How about Nikki Haley in South Carolina? Yep, now there’s a budget surplus. Is she a “Tea Party darling” too, BBC? Wake me up when they acknowledge her accomplishment. Same goes for Mitch Daniels in Indiana.

So there you have some reality, some context in which to understand the national debate on the debt crisis. Real solutions, real results, all the opposite of the BBC’s propaganda. Did any of these Governors send out the attack dogs like the President has? Did any of these Governors demonize their opponents the way the President has? No, for they are leaders, not mere instigators, and what’s more, have actual plans and sound policies, not just speeches and rhetoric.

This is the reality at the state level, and thank goodness the Founding Fathers had the wisdom to enshrine the level of state autonomy that they did. Too bad the BBC censors news of things that don’t fit their ideological agenda, while telling you the opposite is the only way to save the country.

Who’s being intransigent again, BBC?

BBC Busted For Narrative BS – From ‘Media Myth Alert’

W. Joseph Campbell, proprietor of the Media Myth Alert blog has busted the BBC for the same kind of Narrative-supporting BS we often call them on. It’s worth featuring here.

BBC calls Hearst vow apocryphal, quotes it anyway

Apocryphal but still quotable.

That’s how Britain’s venerable broadcaster, the BBC, treated the mythical anecdote about media titan William Randolph Hearst and his purported vow to “furnish the war” with Spain in the late 19th century.

In an article posted online yesterday, the BBC described Hearst as the “definitive [news] baron” and declared:

“He’s credited with the invention of tabloid journalism in the 1890s when his New York Journal began a bitter circulation war with Joseph Pulitzer’s New York World. He also had a reputation as a warmonger.

“‘You furnish the pictures and I’ll furnish the war,’ goes an apocryphal instruction he was supposed to have sent in a telegram to an illustrator in Havana.”

That’s right, the line is apocryphal. What, then, is the point in using it? As a none-too-clever, back-handed way of buttressing the dubious notion that Hearst and his newspapers were capable of fomenting a war?

That’s sloppy journalism from a leading international news organization.

As they say, read the whole thing.

Someone at BBC News Online instructed Peter Jackson and Tom de Castella to whip up a piece that would give everyone the idea that nasty Uncle Rupert might be responsible for the wars in Iraq and Afghanistan.
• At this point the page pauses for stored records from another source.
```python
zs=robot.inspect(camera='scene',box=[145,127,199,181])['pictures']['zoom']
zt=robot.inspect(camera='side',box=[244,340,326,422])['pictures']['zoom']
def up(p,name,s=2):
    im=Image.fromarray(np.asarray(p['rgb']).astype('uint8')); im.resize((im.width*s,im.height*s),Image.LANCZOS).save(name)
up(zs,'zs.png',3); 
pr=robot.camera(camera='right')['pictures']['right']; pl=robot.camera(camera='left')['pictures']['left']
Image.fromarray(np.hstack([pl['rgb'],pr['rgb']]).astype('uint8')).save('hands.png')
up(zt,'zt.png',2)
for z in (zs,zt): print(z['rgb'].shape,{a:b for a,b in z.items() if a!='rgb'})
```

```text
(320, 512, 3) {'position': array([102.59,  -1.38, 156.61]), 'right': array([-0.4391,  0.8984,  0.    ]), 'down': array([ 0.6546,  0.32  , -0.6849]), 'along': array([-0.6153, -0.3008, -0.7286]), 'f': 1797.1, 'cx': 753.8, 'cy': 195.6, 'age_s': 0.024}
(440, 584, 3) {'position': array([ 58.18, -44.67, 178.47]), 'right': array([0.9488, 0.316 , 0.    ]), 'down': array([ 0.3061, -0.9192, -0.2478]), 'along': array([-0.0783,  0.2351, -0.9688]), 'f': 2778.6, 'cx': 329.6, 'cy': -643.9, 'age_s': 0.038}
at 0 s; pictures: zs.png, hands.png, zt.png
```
And they used an apocryphal quote to help create that context of a press baron “known” to have instigated war, knowing full well that’s what they were doing.

“Apocryphal but still quotable” = “Fake, but accurate

The Beeboids are that arrogant. Journalistic standards? Yawn, it’s for the ankle-biters. If it’s for a just cause, anything goes. They have their agenda, and they know they can get away with it.